Many development advocates argue that such projects increase the city’s housing supply and keep rents from rising too fast. They are not entirely wrong in their economic analysis, but they grossly undervalue architecture’s contribution to Philadelphia’s soul. Those ensembles are what help give the city its identity, bind us together as citizens, and make our streets such an interesting place to walk and bike.
When City Council established the tax abatement in the late 1990s to encourage conversions of mothballed office buildings, it almost certainly did not intend for it to be used to destroy intact and inhabited buildings. Every time an inhabited building is demolished to make way for new construction, someone gets displaced and must hunt for new housing.
In the case of both Lancaster Avenue and Christian Street, an increased number of units could be achieved within the existing structures by adding several new floors. Even if the developer merely saved the facade and inserted a new structure behind the old walls -- known as a facadectomy -- it would be better than demolition.
Such a compromise could end up saving the two old banks on Front Street, according to David Neff, a public relations specialist who represents the owner. Neff would not reveal the developer’s identity but said the company has hired Canno Architecture to design a facadectomy or overbuild similar to the one they executed at Stable Lofts on North Broad Street. Neff said the developers sought the demolition permit “as a matter of preparedness” in case the project doesn’t work out.

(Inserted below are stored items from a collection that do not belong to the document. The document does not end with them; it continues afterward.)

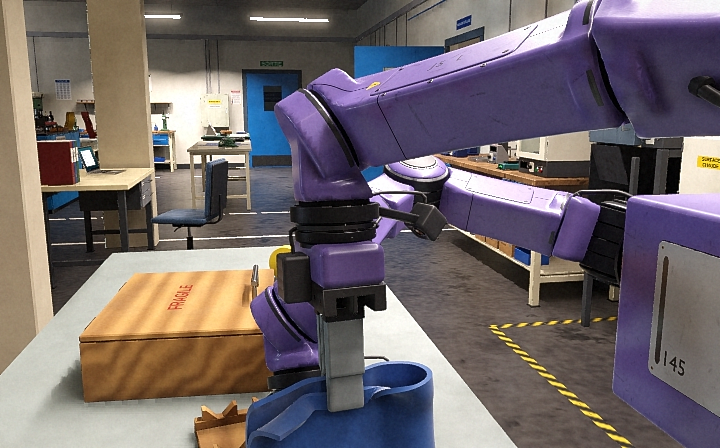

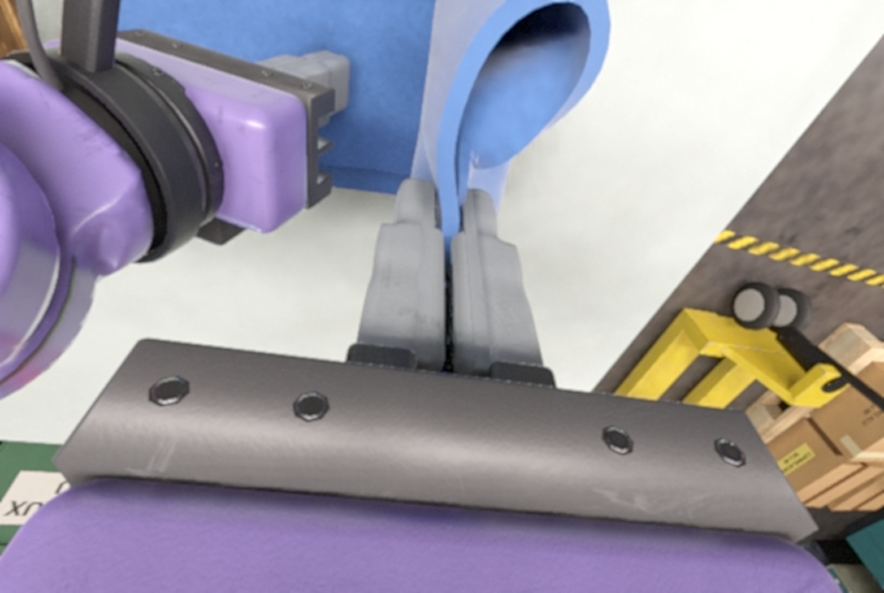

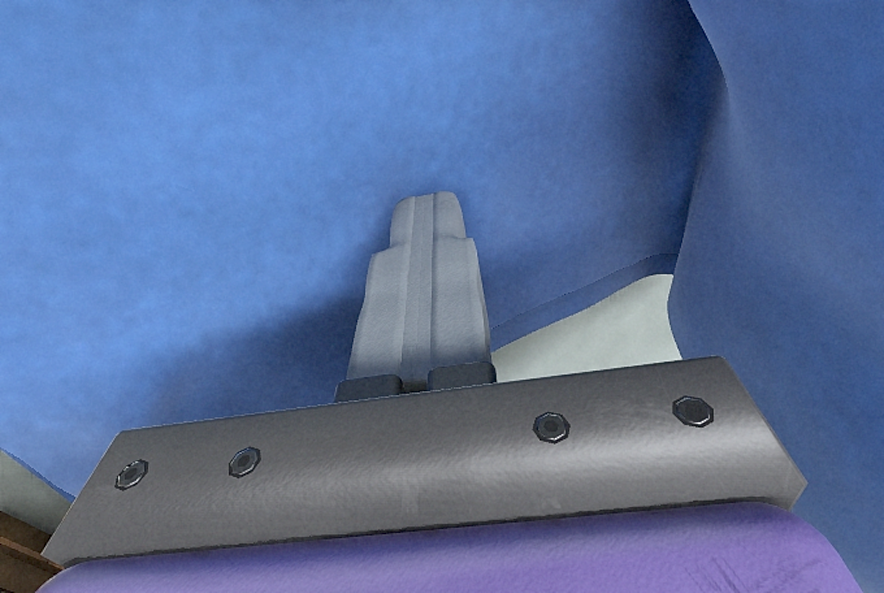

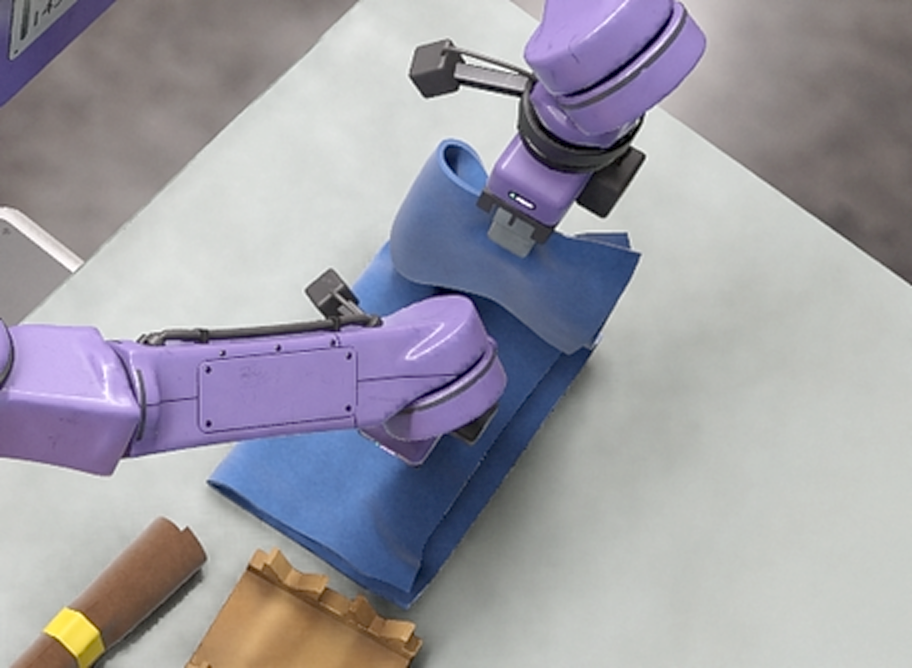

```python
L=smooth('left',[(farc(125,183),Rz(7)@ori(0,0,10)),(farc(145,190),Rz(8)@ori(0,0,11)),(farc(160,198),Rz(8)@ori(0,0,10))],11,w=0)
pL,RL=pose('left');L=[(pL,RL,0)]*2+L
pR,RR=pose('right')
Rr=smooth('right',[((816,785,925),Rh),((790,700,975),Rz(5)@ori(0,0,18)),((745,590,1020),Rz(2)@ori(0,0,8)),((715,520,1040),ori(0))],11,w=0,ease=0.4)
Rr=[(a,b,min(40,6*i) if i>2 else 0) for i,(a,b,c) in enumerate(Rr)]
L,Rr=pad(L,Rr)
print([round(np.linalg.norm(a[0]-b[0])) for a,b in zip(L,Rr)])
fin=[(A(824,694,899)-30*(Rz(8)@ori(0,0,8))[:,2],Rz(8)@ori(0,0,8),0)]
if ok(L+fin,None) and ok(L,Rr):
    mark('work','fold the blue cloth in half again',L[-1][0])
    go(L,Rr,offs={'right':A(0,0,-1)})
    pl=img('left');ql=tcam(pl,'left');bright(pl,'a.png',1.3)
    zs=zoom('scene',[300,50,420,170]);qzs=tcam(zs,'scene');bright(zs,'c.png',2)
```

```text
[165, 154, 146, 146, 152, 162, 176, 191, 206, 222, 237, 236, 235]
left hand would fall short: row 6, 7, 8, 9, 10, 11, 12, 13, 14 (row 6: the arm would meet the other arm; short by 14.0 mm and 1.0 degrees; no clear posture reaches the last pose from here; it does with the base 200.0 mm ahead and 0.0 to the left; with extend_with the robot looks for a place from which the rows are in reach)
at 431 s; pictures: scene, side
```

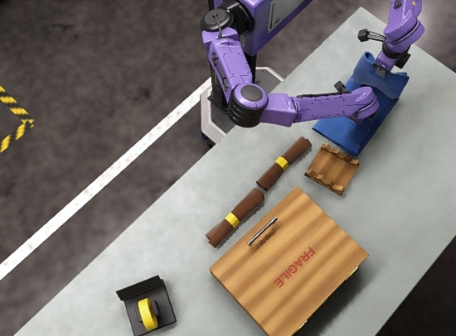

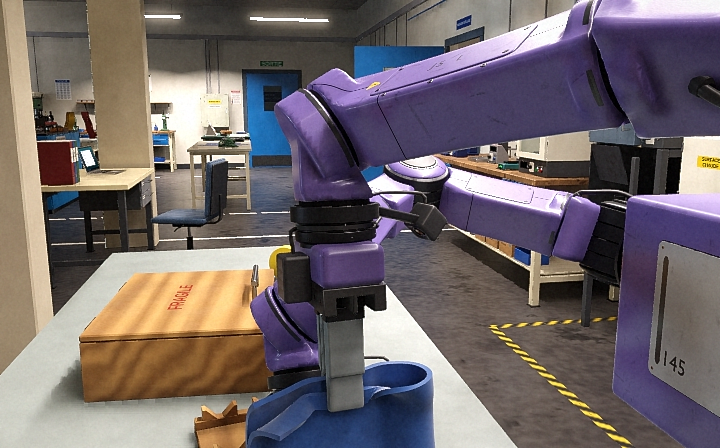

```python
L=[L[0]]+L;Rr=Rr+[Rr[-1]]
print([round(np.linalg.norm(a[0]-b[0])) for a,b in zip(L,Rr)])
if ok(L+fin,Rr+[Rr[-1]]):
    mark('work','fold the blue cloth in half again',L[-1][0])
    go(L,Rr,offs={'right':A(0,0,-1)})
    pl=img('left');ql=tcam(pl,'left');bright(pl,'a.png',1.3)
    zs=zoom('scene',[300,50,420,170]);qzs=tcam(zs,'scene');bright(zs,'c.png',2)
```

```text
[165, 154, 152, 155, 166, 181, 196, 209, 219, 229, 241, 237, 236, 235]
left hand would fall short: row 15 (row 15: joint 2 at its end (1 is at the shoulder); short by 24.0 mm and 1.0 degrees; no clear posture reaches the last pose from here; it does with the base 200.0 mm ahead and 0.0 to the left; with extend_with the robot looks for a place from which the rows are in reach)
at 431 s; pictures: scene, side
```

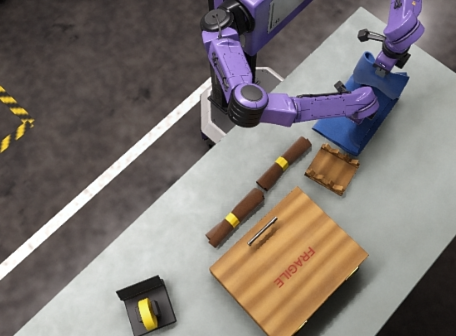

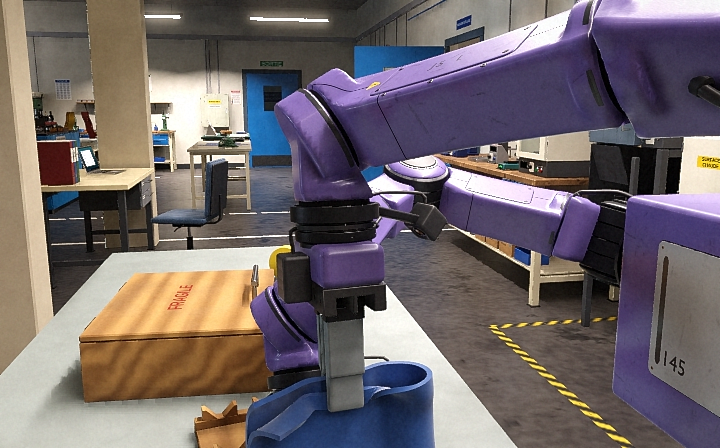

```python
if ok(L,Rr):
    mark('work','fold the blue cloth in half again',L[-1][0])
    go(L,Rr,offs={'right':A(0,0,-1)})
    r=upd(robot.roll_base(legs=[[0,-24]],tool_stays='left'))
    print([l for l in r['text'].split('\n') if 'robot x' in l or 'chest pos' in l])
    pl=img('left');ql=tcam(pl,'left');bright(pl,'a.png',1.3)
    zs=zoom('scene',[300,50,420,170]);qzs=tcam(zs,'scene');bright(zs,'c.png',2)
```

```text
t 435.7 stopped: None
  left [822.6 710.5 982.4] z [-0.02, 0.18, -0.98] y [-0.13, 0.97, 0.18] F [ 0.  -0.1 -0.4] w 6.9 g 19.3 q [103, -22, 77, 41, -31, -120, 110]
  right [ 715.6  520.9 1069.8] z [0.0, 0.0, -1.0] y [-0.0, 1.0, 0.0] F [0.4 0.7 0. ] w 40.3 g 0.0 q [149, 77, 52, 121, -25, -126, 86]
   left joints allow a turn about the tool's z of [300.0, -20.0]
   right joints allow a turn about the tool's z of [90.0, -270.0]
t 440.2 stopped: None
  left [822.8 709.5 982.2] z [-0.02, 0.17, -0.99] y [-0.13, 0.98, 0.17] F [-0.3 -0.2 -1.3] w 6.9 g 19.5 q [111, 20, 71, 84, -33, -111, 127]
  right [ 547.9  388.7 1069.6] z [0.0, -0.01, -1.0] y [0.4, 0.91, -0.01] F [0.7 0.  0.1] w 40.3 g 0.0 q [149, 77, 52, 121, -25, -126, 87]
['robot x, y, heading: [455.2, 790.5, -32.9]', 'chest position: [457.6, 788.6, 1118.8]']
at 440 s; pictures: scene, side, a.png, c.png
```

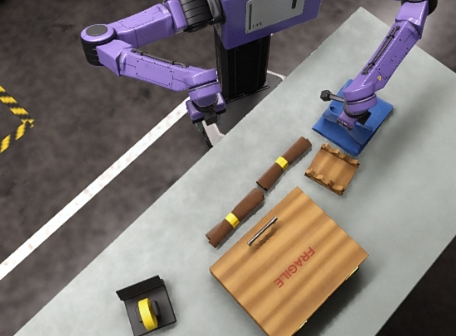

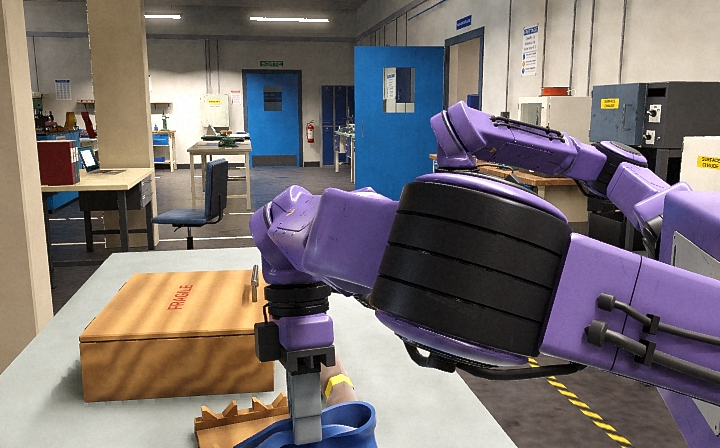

It’s not clear whether the twin-spired St. Laurentius will be so lucky. The church has been neglected for years, yet it has always managed to evade the wrecking ball. But after its towers were deemed unsafe last year, the Historical Commission gave the owner, North Jersey’s Humberto Fernandini, permission to remove them. Nothing changed until the demolition notice was posted last week.
I reached out to Fernandini via LinkedIn and a lawyer who represents him in other matters, but he did not respond. I also sent a query to Jon Farnham, the executive director of the Historical Commission. Based on his lengthy and convoluted response, which referenced a long list of city procedures, it appears that Fernandini will take down the towers but not demolish the entire church. But it’s hard to know for sure.
Mayor Kenney came into office vowing to improve the treatment of the city’s old buildings, and his preservation task force spent 18 months exploring the issues. There have been several major saves, including the Metropolitan Opera House on North Broad and a gorgeous limestone bank in Kensington. “Mayor Kenney has consistently said that he prefers adaptive reuse to demolition,” a city spokesperson wrote in an email.
But a look at the city’s database on building demolitions shows that the number of tear-downs has remained remarkably consistent since the start of Kenney’s administration. The monthly totals topped out at 117 in January 2017, as he started his term. They hit a low of 29 demolitions in July 2020, during the depths of the pandemic.
This July, the number of demolitions was back up to 75. Unless officials start taking preservation seriously, it seems, Philadelphia will continue to lose its architectural heritage, bit by bit.